L’audace tenait au lieu : un sauna. Cet étouffoir destiné à la détente avait servi durant vingt minutes de local de psychiatrie populaire. Cela s’était déroulé en deux moments. Le premier moment nous avait inondés d’une générosité de confiance et de fantaisie. Cela a dû avoir des conséquences. Trois amis s’étaient charriés et lavés d’une insulte raciste que l’un d’entre eux venait de subir. Leur ton était désinvolte, comme pour éviter à tout prix que les mots sales, injustes et grotesques ne pénètrent les corps de façon durable. Puis ils étaient sortis, calmes et gais, du sauna. Je m’étais retrouvé seul avec un homme recroquevillé sur un corps potelé. Je fus surpris qu’il se redresse pour tenter de deviner mon métier. Sans doute comptable ou professeur, me dit-il. Deux coups dans l’eau ! J’ai pris plaisir à poursuivre la devinette à son sujet. J’ai vite trouvé : cheminot, sur les rails, sur les chantiers. Nous étions en période de grèves tournantes au long cours. Je m’étais mis dans ce que j’imaginais être son camp, et qui, de toute façon, était mon lieu politique, le soutien d’un service public. J’étais curieux qu’il s’exprime sur la pénibilité de son travail, puisque cette charge faisait partie de la négociation politique. Mais il coupa abruptement.
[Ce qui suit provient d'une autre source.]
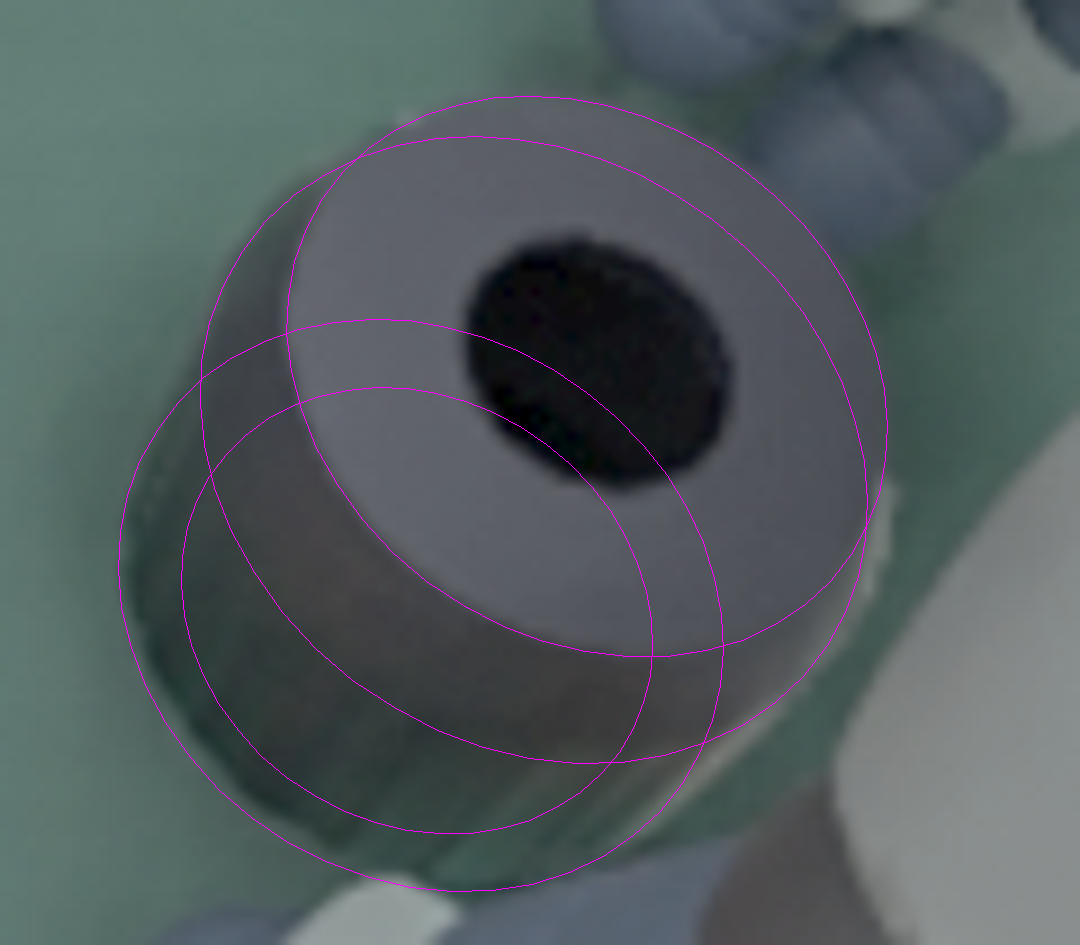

— Ce n’est pas pénible, me dit-il. Son corps était flasque, mais dans la sincérité de sa réponse, je sentais surtout un corps détendu. On est cinq sur un chantier, dit-il. Il y en a toujours un qui n’a rien à faire. Parfois, on attend des plombes l’arrivée du contremaître pour les instructions. Ça arrive d’attendre dans la camionnette toute la matinée. C’est pas pénible. Je ne ferai pas la grève. Je ne m’occupe pas de tout cela.

Parfois, on laisse faire. C’est son point de vue, son morceau de vie. J’avais envie de le laisser comme ça.

Nous nous sommes retrouvés quelques semaines plus tard encalminés dans ce sauna. Il démarre la conversation avec l’immédiateté qui m’avait déjà surpris la première fois.

— Puisque vous travaillez en psychiatrie, je crois, je peux vous poser une question ? Un stress post-traumatique et une dépression réactionnelle, c’est la même chose ?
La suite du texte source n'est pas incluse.